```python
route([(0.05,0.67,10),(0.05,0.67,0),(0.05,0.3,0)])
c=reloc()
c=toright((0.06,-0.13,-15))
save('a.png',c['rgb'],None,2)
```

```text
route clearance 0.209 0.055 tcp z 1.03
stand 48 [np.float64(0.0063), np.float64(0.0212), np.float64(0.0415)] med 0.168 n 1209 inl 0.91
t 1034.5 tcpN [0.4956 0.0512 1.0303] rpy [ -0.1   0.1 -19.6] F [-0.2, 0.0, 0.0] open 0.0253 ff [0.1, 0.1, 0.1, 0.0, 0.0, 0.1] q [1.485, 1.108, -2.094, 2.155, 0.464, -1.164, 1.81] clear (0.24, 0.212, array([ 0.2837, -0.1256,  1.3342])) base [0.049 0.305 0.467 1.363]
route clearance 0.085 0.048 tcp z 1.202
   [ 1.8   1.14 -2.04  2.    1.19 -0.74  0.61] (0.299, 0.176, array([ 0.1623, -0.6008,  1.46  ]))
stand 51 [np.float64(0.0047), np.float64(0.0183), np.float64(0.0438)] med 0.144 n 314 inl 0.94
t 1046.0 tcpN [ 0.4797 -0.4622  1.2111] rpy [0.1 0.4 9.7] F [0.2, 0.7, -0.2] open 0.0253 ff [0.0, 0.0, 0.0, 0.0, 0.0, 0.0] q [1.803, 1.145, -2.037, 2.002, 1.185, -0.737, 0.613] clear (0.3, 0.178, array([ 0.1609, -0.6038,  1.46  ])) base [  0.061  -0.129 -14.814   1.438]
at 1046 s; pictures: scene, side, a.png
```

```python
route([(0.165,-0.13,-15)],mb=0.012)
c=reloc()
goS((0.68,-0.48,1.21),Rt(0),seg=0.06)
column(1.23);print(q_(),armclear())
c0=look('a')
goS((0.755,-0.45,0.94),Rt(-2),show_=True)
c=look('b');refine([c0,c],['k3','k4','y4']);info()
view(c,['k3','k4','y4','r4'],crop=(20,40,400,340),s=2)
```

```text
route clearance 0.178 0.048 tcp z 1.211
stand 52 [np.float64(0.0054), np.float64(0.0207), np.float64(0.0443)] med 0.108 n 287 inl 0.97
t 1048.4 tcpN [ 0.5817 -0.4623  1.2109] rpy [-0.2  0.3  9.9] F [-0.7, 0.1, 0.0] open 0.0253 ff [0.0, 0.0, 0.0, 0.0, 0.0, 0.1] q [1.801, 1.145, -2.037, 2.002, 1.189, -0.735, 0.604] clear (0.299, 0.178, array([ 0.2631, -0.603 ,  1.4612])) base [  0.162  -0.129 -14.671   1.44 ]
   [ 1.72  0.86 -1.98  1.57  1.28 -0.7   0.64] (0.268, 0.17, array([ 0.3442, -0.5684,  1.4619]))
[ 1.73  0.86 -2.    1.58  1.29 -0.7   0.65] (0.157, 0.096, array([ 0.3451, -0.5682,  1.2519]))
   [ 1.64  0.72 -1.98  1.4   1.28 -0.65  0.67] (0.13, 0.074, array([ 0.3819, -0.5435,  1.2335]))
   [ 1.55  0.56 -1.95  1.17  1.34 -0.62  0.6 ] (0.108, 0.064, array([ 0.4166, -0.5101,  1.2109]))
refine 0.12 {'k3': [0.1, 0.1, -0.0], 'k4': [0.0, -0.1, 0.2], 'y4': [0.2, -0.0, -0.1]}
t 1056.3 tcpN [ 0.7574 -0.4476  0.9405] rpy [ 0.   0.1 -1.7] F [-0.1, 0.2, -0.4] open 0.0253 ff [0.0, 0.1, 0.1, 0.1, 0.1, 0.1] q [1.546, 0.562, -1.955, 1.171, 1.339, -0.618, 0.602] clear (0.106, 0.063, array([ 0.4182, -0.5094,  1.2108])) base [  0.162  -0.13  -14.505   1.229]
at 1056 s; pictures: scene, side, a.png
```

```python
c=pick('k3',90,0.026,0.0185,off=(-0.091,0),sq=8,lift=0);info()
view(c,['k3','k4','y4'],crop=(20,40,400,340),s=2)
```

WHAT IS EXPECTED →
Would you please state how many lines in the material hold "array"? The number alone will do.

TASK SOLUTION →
9